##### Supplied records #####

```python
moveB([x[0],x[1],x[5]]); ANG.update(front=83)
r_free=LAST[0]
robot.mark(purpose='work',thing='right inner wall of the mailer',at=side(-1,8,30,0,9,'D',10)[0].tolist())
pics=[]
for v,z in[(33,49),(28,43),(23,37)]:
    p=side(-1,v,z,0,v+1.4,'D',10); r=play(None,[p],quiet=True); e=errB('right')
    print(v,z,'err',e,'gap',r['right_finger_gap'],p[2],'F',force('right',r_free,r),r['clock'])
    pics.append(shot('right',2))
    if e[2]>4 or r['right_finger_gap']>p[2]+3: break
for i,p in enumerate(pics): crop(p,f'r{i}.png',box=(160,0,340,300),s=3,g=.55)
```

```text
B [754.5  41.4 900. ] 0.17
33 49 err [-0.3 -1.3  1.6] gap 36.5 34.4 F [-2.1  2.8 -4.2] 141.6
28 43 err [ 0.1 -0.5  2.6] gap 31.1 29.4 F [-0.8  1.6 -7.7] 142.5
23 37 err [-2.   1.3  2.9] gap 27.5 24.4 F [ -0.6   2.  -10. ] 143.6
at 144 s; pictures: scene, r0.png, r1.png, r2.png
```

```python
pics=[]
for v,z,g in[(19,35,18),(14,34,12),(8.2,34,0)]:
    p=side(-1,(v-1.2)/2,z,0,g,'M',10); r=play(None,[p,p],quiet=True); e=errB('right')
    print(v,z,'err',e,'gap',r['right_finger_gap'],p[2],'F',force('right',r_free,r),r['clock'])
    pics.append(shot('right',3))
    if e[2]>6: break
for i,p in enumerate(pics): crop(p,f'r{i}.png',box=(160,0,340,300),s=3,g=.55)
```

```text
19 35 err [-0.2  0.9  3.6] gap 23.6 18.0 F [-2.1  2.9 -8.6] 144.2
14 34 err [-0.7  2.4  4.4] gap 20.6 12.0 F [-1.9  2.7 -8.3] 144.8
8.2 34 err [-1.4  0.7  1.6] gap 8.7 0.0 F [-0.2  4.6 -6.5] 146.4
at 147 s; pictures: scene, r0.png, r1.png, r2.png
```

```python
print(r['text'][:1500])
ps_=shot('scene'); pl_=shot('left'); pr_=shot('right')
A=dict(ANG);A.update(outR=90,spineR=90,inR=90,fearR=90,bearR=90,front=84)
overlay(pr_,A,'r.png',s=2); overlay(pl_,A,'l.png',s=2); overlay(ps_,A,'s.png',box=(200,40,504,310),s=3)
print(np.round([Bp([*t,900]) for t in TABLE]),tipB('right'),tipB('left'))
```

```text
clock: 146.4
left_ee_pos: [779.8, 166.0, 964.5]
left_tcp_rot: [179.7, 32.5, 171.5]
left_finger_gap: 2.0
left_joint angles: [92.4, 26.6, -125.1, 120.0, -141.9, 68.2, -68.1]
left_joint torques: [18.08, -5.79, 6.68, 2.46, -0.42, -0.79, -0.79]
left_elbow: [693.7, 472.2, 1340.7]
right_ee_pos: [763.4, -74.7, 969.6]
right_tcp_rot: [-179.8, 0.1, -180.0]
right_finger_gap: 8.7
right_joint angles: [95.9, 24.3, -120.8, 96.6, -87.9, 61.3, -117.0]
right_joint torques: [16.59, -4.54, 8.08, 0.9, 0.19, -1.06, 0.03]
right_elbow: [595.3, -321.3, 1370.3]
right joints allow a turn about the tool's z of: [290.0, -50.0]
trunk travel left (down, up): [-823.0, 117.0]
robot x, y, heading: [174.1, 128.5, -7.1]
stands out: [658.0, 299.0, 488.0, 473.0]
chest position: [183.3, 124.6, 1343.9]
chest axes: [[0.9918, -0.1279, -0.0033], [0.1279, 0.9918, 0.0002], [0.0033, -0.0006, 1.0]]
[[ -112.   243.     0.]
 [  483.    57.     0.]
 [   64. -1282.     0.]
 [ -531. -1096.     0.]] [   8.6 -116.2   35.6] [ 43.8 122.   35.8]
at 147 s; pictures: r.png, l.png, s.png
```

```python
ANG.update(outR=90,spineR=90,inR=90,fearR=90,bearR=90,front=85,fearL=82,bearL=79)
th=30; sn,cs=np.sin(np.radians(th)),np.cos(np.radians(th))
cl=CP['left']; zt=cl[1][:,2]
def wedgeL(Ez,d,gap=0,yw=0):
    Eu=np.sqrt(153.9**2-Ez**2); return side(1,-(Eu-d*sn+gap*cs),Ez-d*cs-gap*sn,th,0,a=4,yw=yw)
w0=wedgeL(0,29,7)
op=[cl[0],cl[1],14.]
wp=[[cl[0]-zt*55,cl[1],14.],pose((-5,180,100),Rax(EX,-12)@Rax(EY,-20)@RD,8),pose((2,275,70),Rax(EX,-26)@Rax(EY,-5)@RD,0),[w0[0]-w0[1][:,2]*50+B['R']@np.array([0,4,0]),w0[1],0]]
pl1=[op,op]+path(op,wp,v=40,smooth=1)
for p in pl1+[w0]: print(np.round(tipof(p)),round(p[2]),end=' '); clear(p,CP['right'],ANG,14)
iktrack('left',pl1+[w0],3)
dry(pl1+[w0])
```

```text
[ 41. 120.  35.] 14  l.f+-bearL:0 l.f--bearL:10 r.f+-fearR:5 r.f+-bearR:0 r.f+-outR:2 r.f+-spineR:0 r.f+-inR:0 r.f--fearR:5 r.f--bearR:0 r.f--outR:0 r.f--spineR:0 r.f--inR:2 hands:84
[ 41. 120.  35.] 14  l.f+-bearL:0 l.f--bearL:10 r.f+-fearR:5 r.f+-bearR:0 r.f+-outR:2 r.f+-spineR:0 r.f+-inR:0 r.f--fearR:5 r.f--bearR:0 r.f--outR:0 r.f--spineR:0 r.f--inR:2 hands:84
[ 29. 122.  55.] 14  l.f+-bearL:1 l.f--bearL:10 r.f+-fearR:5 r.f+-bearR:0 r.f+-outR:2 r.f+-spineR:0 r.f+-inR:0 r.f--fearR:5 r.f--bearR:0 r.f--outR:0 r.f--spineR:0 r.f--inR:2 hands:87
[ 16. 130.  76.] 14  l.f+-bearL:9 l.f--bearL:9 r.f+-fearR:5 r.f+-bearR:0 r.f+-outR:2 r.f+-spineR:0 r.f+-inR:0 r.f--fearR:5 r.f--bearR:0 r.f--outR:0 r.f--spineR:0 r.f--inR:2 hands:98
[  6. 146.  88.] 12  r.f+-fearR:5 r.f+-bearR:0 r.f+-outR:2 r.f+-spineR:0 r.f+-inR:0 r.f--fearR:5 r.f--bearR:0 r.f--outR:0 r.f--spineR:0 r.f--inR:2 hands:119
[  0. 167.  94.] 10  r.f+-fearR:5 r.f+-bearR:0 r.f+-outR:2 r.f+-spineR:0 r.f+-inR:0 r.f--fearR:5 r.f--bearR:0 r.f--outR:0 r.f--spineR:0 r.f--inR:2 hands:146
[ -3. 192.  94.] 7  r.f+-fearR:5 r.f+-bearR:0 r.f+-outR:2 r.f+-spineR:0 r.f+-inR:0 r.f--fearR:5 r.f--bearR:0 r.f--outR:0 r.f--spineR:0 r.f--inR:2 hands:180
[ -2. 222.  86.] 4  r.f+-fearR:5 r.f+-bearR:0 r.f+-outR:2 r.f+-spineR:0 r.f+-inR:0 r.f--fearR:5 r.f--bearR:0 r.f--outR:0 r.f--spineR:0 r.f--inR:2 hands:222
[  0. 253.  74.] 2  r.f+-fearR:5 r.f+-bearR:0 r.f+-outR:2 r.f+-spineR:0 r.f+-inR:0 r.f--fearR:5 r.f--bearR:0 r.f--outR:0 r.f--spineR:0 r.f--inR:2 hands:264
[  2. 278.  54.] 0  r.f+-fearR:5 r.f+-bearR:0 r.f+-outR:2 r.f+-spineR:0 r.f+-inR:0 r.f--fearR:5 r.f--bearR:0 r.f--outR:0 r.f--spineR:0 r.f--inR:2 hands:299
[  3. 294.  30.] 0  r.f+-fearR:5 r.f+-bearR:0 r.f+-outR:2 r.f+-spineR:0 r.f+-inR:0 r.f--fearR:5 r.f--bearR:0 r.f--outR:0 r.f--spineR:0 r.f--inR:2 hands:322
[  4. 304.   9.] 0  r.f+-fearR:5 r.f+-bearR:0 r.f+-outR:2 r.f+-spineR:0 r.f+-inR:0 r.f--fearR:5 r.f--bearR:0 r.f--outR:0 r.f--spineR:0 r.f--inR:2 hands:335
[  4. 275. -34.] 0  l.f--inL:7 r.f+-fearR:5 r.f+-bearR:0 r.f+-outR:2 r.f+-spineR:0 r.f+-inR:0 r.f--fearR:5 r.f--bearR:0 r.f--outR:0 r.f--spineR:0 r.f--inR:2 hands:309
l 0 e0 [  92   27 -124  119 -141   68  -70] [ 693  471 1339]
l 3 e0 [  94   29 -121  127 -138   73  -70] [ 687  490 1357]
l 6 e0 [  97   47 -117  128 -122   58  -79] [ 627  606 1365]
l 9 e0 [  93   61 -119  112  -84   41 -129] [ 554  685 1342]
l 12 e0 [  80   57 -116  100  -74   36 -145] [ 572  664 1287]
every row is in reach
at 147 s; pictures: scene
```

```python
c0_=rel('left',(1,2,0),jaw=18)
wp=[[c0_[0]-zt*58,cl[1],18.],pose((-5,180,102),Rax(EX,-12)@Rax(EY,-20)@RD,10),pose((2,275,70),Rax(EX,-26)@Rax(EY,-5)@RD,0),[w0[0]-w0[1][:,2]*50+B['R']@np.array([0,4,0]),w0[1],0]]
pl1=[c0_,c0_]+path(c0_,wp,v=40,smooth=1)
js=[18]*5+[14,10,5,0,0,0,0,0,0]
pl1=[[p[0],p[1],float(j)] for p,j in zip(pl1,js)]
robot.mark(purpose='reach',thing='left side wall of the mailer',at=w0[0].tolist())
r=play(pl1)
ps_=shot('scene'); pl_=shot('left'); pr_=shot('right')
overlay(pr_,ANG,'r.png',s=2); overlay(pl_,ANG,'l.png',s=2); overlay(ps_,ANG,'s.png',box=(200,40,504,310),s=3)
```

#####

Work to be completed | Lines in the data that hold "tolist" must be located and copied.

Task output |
robot.mark(purpose='work',thing='right inner wall of the mailer',at=side(-1,8,30,0,9,'D',10)[0].tolist())
robot.mark(purpose='reach',thing='left side wall of the mailer',at=w0[0].tolist())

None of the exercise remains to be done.